秋も深まり・・・
紅葉狩り・・・
と言いたいところだが、生憎カメが萌えるのは葉っぱじゃなくてレンガの赤・・・
日光市細尾発電所跡に行って、思いっきり秋の赤レンガを堪能して来た。
洞道碑が立ち、水神宮が祀られる後ろに明治時代の赤レンガ建造物はヒッソリと佇んでいる。
↑水神宮越しに見える発電所跡。
●細尾発電所メモ●
古河鉱業㈱(現在の古河機械金属㈱)は、足尾銅山の動力電化のため、明治23年(1890) 12月、足尾に間藤水力発電所(90kw)を建設しました。自家用発電所としては、宮城紡績(宮城県仙台市)、下野麻紡績(栃木県鹿沼市)に次ぐ全国三番目に古い歴史ある発電所です。
その後、銅山の急速な発展と日光電気精銅所の建設に伴って、急増する自家用電力の需要を満たすため、さらに有利で豊富な水利地点を求めて、明治39年(1906)日光町細尾に細尾第一発電所を建設し、次に、明治43年(1910)には細尾第二発電所を建設しました。
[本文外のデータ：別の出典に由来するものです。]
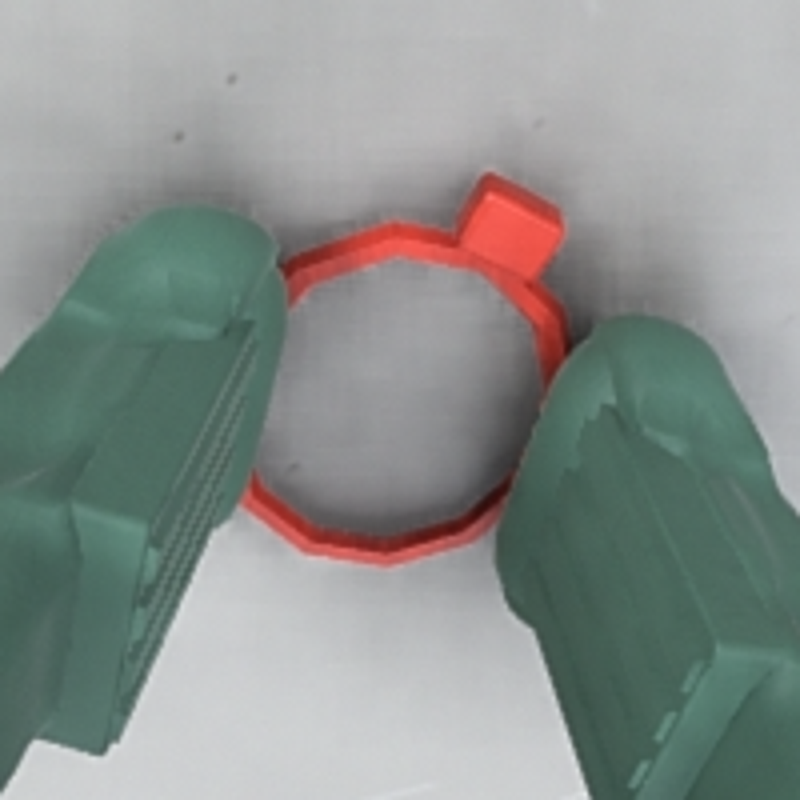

後に、第一発電所を移転し、第二発電所と合併して、細尾発電所と名称を変更しました。
(HP「栃木県の土木遺産」より抜粋)
●東壁●
↑この発電所の特徴は、大きなアーチの中に二つのアーチが組み込まれる意匠だと思うんだよね。
そして、更なる特徴はベージュ色をした自然石がアクセントになっていることだと思う。
アーチ部分にレンガよりも硬い石を入れることでより強度が増すのかも知れないが、他の赤レンガ建造物・・例えばより強度を求めるであろうトンネルなどに、この技法が用いられていないことを考えると、意匠としての意味合いの方が強い気がする。
●南壁●
↑発電所の四方の壁の中で、この南壁の保存状態が一番。
レンガの崩落もないし、木枠もしっかりと残っている。
↑入り口上部の拡大。
かなり重厚。
↑素敵だねぇ・・こんな窓。
↑見る度に思う・・・此処は発電所じゃなくカテドラルの跡だって。
●北側●
↑壁に残されたガイシがカッコイイ。
流石に家庭用のとは違って大きいんだな~。
↑おっと!巨大なスズメバチの巣、発見!
こりゃ、夏の探索は避けたほうが無難かも。
●西壁●
↑一つのアーチに二つのアーチがはめ込まれた窓を持つ東壁と比べると簡素な印象。
↑窓から見た送水管。
↑西壁には、レンガを覆う壁材の名残が見られる。
西面は山側で雪による損傷があるため、その防止策でレンガを覆ったのかな?
↑エントランスの床。
市松模様が洒落ている。
↑この穴は何だろう。
●屋根●
↑屋根。
東側の屋根は、こうして残っているものの、西側は全滅。
↑屋根材と思われる薄い石が沢山落ちていた。
下を丸く削った石がうろこ状に貼り付けられているのだね。
↑屋根は半壊してしまったけど、この避雷針や屋根飾りは残っていて良かった~。
それにしても、何だってこんなに洒落ているのだろう。
まるで仏像の光背のようで、益々神々しさを感じちゃうよ。
↑余生を静かに送る発電所跡の隣では、現役作動する送水管が横たわっていた。
発電所跡を後にして、細尾峠を越えて足尾に出ようと走り出したところ、走りながら山肌を良く見ると、発電所跡のアーチや屋根に使われたのと同じと思われる石材が露出しているではないか。
以前の足尾銅山を世界遺産にする勉強会で、
「昔は輸送力がなかったので、重い石材は地元産のものを使うのが基本だった」
なる説明があったけれど、まさにそれ?
この山で採れた石があのカテドラルを飾ったのか?
だとすれば、より一層の愛着を感じるなぁ。
煉瓦の細部を見ると やはり積まれていることがよく判ります。
日本の築城技術でも石垣の積み方に美しさを感じます。
現在の建物は、タイルなど貼っているだけなので積まれている重みというものを感じません。
煉瓦建造物 素晴らしい!!
しかし、これほど手の込んだ美しいレンガ建造物は、全国を探してもそうはないような気がします。
それと、足尾駅にある小さなレンガ倉庫も味わい深いですよね~。
見るたびに・・・・・
行きてぇぇぇぇぇっ~!!!
今度のオフ会の時、時間に余裕があれば案内出来るのですが・・・。